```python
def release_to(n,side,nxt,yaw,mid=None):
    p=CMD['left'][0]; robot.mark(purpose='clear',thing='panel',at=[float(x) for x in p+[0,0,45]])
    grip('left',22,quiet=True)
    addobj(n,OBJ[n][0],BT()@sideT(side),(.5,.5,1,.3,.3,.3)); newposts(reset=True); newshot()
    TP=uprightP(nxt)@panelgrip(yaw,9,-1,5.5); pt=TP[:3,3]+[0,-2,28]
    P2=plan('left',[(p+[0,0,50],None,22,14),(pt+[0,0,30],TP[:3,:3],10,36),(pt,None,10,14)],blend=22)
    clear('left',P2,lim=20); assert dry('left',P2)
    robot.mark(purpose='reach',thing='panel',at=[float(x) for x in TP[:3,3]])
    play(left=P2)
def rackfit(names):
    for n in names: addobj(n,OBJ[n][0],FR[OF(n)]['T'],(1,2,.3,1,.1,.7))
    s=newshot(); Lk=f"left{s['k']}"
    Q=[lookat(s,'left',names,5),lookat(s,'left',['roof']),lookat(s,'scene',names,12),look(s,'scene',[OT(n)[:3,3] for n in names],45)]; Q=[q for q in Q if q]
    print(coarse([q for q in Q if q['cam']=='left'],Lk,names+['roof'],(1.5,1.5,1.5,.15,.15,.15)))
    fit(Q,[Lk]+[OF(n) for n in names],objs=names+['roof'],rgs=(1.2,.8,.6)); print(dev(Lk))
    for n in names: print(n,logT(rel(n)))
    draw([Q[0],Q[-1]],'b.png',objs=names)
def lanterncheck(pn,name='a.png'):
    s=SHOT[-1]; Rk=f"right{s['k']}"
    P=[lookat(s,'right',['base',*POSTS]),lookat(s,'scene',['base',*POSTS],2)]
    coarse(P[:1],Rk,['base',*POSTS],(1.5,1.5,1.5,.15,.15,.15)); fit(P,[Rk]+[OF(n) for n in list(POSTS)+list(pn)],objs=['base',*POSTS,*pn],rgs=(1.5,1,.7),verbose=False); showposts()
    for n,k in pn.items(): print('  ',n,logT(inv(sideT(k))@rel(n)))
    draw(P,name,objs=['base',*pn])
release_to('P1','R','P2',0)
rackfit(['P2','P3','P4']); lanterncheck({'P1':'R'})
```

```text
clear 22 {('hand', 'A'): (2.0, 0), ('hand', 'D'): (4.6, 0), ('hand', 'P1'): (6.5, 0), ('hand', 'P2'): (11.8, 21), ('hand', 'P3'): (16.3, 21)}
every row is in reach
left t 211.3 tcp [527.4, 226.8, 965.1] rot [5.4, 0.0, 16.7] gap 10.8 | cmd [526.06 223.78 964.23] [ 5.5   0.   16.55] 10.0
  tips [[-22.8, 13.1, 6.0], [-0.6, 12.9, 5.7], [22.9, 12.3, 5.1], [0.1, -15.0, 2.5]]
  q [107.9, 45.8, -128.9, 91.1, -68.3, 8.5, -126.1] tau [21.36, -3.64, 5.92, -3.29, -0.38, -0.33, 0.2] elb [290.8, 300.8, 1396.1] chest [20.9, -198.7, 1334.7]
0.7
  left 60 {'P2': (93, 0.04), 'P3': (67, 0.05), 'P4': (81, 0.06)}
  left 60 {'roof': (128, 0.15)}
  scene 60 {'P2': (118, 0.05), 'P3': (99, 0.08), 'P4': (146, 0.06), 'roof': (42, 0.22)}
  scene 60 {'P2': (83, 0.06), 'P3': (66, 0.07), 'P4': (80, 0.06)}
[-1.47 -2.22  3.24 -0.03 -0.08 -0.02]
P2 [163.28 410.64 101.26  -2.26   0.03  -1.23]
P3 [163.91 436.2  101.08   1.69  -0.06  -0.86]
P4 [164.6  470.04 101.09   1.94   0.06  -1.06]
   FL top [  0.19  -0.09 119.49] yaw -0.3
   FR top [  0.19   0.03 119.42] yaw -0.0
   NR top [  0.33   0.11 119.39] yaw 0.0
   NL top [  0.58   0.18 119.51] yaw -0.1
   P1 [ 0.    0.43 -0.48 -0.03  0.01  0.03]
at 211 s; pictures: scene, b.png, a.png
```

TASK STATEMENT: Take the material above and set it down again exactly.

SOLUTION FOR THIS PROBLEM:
```python
def release_to(n,side,nxt,yaw,mid=None):
    p=CMD['left'][0]; robot.mark(purpose='clear',thing='panel',at=[float(x) for x in p+[0,0,45]])
    grip('left',22,quiet=True)
    addobj(n,OBJ[n][0],BT()@sideT(side),(.5,.5,1,.3,.3,.3)); newposts(reset=True); newshot()
    TP=uprightP(nxt)@panelgrip(yaw,9,-1,5.5); pt=TP[:3,3]+[0,-2,28]
    P2=plan('left',[(p+[0,0,50],None,22,14),(pt+[0,0,30],TP[:3,:3],10,36),(pt,None,10,14)],blend=22)
    clear('left',P2,lim=20); assert dry('left',P2)
    robot.mark(purpose='reach',thing='panel',at=[float(x) for x in TP[:3,3]])
    play(left=P2)
def rackfit(names):
    for n in names: addobj(n,OBJ[n][0],FR[OF(n)]['T'],(1,2,.3,1,.1,.7))
    s=newshot(); Lk=f"left{s['k']}"
    Q=[lookat(s,'left',names,5),lookat(s,'left',['roof']),lookat(s,'scene',names,12),look(s,'scene',[OT(n)[:3,3] for n in names],45)]; Q=[q for q in Q if q]
    print(coarse([q for q in Q if q['cam']=='left'],Lk,names+['roof'],(1.5,1.5,1.5,.15,.15,.15)))
    fit(Q,[Lk]+[OF(n) for n in names],objs=names+['roof'],rgs=(1.2,.8,.6)); print(dev(Lk))
    for n in names: print(n,logT(rel(n)))
    draw([Q[0],Q[-1]],'b.png',objs=names)
def lanterncheck(pn,name='a.png'):
    s=SHOT[-1]; Rk=f"right{s['k']}"
    P=[lookat(s,'right',['base',*POSTS]),lookat(s,'scene',['base',*POSTS],2)]
    coarse(P[:1],Rk,['base',*POSTS],(1.5,1.5,1.5,.15,.15,.15)); fit(P,[Rk]+[OF(n) for n in list(POSTS)+list(pn)],objs=['base',*POSTS,*pn],rgs=(1.5,1,.7),verbose=False); showposts()
    for n,k in pn.items(): print('  ',n,logT(inv(sideT(k))@rel(n)))
    draw(P,name,objs=['base',*pn])
release_to('P1','R','P2',0)
rackfit(['P2','P3','P4']); lanterncheck({'P1':'R'})
```

```text
clear 22 {('hand', 'A'): (2.0, 0), ('hand', 'D'): (4.6, 0), ('hand', 'P1'): (6.5, 0), ('hand', 'P2'): (11.8, 21), ('hand', 'P3'): (16.3, 21)}
every row is in reach
left t 211.3 tcp [527.4, 226.8, 965.1] rot [5.4, 0.0, 16.7] gap 10.8 | cmd [526.06 223.78 964.23] [ 5.5   0.   16.55] 10.0
  tips [[-22.8, 13.1, 6.0], [-0.6, 12.9, 5.7], [22.9, 12.3, 5.1], [0.1, -15.0, 2.5]]
  q [107.9, 45.8, -128.9, 91.1, -68.3, 8.5, -126.1] tau [21.36, -3.64, 5.92, -3.29, -0.38, -0.33, 0.2] elb [290.8, 300.8, 1396.1] chest [20.9, -198.7, 1334.7]
0.7
  left 60 {'P2': (93, 0.04), 'P3': (67, 0.05), 'P4': (81, 0.06)}
  left 60 {'roof': (128, 0.15)}
  scene 60 {'P2': (118, 0.05), 'P3': (99, 0.08), 'P4': (146, 0.06), 'roof': (42, 0.22)}
  scene 60 {'P2': (83, 0.06), 'P3': (66, 0.07), 'P4': (80, 0.06)}
[-1.47 -2.22  3.24 -0.03 -0.08 -0.02]
P2 [163.28 410.64 101.26  -2.26   0.03  -1.23]
P3 [163.91 436.2  101.08   1.69  -0.06  -0.86]
P4 [164.6  470.04 101.09   1.94   0.06  -1.06]
   FL top [  0.19  -0.09 119.49] yaw -0.3
   FR top [  0.19   0.03 119.42] yaw -0.0
   NR top [  0.33   0.11 119.39] yaw 0.0
   NL top [  0.58   0.18 119.51] yaw -0.1
   P1 [ 0.    0.43 -0.48 -0.03  0.01  0.03]
at 211 s; pictures: scene, b.png, a.png
```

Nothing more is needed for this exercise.